Commentaries

 

 

Bethany, 106 x 80, 1982

John B. Ravenal, from "Twenty Philadelphia Artists", Philadelphia Museum of Art, 1998

Over the past twenty years, Frank Galuszka's painting has ranged from detailed realism to thickly painted abstraction. Until the late 1980's his work involved lush narratives marked by vivid, saturated colors, fully modeled figues in convincing spaces, and detailed rendering of objects. These scenes mostly depict single or multiple figures either in interiors or in shallow stagelike foregrounds before glimpses into the distance. They are characterized by moods of stillness, as solitary figures seem to dream, watch, or wait. Communication between figures is caught in a moment of suspension, evident only in a glance or attitude of attention. These are narratives ripe with portent, as if the painting itself were thinking. In the late 1980's, the surface of galuszka's paintings began to break up into dense screens of brightly colored paint, what he calls "exploded cellular near-abstraction." While the predominant effect was that of paint - thick, intense accumulations - these works were never fully abstract, as they contained barely discernable representations of figures and objects, and collaged items such as a coffee-cup lid or bits of reflective mica that enhance the active, shimmering quality of the surface. The buildup of surface incident around these details of reality suggests analogues for an overstimulated vision, as if the image recorded a hallucinatory experience of the visible world.

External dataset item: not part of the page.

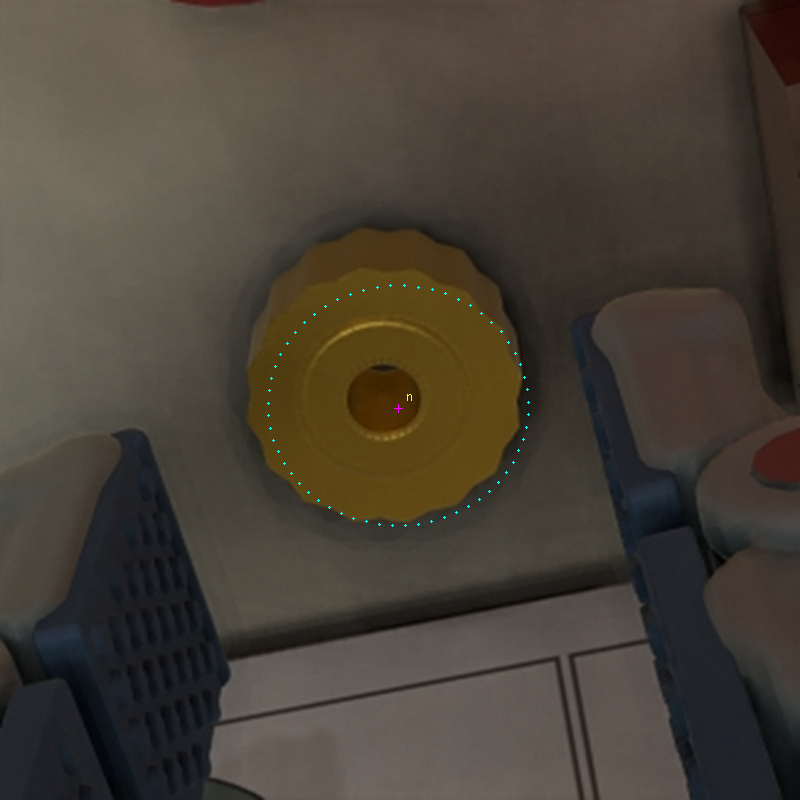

Galuszka understands these two periods in his work as expressions of the same underlying concerns rather than a simple opposition of figuration and abstraction. In his early narrative works galuszka's carefully considered attention to form and composition gave them a highly constructed appearance, beyond an easy naturalism. In his later abstract paintings the elaborate working of every bit of the surface results in a high level of variety and intensity that leads us to ubderstand his abstract images as strongly allegorical and bursting with possible meanings. Work from the mid-1990's returns to naturalistic figures but places them in abstract settings, further complicating the idea of a linear progression from representational to nonobjective. Throughout his career, Galuszka's images have been motivated by textual associations. He often combines classical, mythological, and biblical sources with contemporary figures and settings. In Bethany, two women in modern dress allude to Mary and Martha from bethany, who in the biblical story called upon Jesus to raise their brother lazarus from the dead. In the painting, a man's reflection, perhaps alluding to the returning lazarus, appears in the window. As with many of Galuszka's works, an aura of the past seems to pervade, even comment on, the present, regardless of whether one grasps the narrative allusion. Galuszka says that he has his own " long reverie about what the painting is about É (but) this does not mean at all that I want anyone else to think that this is what the painting is about." He further explains, "I try to paint paintings that have enough ingredients in them to result in a good story, but not in such a way that they determine what the story is. For me, two readings of this painting are both equally legitimate."